3. The exciter-attached diaphragm according to claim 1, wherein the vibration damping member is disposed so as to entirely surround the periphery of the exciter in the plan view of the glass plate.

4. The exciter-attached diaphragm according to claim 1, wherein the vibration damping member extends with a substantially constant width in the plan view of the glass plate.

5. The exciter-attached diaphragm according to claim 1, wherein the vibration damping member is point symmetrical with respect to a center of gravity of the exciter in the plan view of the glass plate.

6. The exciter-attached diaphragm according to claim 5, wherein the vibration damping member has an annular shape in the plan view of the glass plate.

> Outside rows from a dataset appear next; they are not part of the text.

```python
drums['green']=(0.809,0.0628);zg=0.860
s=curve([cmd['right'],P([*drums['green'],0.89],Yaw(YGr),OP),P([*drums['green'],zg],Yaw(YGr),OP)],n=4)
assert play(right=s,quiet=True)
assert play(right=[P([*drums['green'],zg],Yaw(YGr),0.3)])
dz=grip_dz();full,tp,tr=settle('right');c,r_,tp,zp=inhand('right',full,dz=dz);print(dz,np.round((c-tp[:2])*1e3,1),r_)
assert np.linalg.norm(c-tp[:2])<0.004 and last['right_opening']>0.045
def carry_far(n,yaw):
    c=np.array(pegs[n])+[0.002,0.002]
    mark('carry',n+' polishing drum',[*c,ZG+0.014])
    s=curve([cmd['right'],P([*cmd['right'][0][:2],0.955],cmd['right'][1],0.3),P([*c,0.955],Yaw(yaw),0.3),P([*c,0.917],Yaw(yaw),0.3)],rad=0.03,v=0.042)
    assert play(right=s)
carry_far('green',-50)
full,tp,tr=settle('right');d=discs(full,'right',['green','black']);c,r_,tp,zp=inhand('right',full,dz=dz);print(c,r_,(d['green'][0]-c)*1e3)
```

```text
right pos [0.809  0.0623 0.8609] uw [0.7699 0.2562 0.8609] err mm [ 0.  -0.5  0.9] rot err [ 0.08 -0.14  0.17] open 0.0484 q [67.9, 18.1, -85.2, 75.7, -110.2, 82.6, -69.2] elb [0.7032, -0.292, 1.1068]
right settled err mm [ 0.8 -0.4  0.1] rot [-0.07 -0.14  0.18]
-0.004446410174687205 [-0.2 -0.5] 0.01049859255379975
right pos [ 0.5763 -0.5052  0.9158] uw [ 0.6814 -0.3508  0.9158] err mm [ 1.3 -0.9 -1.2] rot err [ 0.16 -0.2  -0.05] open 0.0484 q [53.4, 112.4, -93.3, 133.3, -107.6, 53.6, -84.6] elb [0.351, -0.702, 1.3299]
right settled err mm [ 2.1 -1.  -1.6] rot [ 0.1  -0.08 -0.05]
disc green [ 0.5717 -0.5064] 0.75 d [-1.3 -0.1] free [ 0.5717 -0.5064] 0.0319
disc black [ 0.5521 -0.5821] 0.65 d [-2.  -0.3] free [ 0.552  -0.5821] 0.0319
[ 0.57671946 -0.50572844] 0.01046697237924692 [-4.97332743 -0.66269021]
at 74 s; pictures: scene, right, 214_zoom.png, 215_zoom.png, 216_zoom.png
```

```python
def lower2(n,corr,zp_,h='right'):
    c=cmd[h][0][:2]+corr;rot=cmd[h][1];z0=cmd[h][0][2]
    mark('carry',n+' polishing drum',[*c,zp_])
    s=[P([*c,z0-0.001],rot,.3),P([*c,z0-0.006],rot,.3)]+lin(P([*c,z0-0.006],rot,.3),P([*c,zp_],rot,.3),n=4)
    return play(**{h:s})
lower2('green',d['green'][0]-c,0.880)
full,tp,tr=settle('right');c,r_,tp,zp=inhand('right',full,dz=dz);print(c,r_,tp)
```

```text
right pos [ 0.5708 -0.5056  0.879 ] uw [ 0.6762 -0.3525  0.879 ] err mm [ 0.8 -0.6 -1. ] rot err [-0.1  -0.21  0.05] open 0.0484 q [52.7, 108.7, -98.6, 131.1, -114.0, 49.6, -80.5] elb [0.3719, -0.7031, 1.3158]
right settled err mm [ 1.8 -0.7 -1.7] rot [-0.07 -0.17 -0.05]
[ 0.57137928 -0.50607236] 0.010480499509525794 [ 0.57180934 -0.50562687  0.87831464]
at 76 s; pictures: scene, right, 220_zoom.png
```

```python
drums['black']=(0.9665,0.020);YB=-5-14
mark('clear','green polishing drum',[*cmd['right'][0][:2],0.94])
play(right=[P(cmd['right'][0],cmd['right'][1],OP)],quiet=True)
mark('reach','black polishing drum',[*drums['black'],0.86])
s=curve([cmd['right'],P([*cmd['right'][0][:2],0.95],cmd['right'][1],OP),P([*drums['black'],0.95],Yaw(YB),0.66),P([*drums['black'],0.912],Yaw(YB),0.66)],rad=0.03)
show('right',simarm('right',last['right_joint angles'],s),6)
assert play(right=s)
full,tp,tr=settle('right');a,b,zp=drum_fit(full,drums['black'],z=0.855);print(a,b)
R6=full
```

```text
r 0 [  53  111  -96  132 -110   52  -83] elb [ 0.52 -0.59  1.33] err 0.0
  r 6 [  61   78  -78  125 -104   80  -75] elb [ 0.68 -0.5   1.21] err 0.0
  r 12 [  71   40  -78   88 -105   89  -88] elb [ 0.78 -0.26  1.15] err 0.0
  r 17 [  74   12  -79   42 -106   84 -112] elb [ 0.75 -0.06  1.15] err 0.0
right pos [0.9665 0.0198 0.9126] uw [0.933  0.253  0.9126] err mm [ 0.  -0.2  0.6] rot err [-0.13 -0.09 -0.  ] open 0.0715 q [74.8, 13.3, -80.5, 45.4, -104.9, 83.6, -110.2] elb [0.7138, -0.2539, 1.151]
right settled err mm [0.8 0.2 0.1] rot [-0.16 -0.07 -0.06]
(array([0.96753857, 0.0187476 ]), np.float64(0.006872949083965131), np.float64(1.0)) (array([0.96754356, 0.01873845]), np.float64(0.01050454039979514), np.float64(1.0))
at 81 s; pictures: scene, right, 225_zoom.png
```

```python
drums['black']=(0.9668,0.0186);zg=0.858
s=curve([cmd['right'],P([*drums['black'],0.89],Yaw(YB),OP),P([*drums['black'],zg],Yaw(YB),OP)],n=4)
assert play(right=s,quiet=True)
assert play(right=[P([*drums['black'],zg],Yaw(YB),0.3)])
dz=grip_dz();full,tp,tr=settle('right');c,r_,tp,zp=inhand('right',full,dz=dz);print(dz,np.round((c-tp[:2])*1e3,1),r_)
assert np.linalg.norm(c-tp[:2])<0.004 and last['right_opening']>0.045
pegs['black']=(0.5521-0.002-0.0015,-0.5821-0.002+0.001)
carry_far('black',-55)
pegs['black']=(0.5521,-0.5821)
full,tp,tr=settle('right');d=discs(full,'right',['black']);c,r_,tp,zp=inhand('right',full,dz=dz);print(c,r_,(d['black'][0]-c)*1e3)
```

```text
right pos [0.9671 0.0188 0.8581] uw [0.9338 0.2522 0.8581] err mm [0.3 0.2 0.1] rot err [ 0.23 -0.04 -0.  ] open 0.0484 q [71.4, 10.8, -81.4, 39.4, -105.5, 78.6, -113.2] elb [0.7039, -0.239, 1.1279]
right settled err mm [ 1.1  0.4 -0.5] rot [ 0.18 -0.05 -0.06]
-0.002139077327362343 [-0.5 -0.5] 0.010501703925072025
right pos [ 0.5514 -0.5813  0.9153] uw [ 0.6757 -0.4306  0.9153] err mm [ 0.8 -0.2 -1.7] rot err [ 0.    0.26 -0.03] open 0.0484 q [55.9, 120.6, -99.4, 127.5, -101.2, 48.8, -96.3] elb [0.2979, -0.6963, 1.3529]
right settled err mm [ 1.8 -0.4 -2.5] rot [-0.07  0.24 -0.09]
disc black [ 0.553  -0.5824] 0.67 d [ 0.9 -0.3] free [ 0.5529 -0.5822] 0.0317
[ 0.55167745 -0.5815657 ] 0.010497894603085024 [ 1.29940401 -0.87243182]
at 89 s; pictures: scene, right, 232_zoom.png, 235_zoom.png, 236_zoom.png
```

7. The exciter-attached diaphragm according to claim 1, wherein the exciter is fixed to the glass plate via an adhesive layer.

8. The exciter-attached diaphragm according to claim 7, wherein an area of the adhesive layer is SE and an area of the vibration attenuation layer is SA, and SA is 80% to 500% when SE is 100% in the plan view of the glass plate.

9. The exciter-attached diaphragm according to claim 1, wherein the exciter is mechanically fixed via a mounting member attached to a main surface of the glass plate.

10. The exciter-attached diaphragm according to claim 9, wherein the mounting member is disposed between the glass plate, and the exciter and the vibration damping member.

11. The exciter-attached diaphragm according to claim 1, wherein a height of the vibration damping member is same as or lower than a height of the exciter when a main surface of the glass plate is used as a reference.

12. The exciter-attached diaphragm according to claim 1, wherein the exciter has a T-shaped cross section or an inverted L-shaped cross section, and

in the plan view of the glass plate, a part of the exciter and at least a part of the vibration damping member are disposed so as to overlap each other with a gap therebetween.

13. The exciter-attached diaphragm according to claim 1, wherein a distance D between the exciter and the vibration damping member is 0.2 mm to 50 mm.

14. The exciter-attached diaphragm according to claim 1, wherein the vibration damping material has a specific gravity of 1.0 or more.

15. The exciter-attached diaphragm according to claim 1, wherein the vibration damping material comprises at least one material selected from a resin, a glass, a metal, and a ceramic.

16. The exciter-attached diaphragm according to claim 1, wherein the vibration attenuation layer comprises a material having a loss factor of 1.0×10−2 or more measured at 25° C.

17. The exciter-attached diaphragm according to claim 1, wherein the glass plate is a single plate glass.

18. The exciter-attached diaphragm according to claim 1, wherein the glass plate is a tempered glass.

19. The exciter-attached diaphragm according to claim 1, wherein the glass plate is a bent glass having a predetermined curvature.

20. A vehicular window glass, comprising:

the exciter-attached diaphragm according to claim 1 as a window member.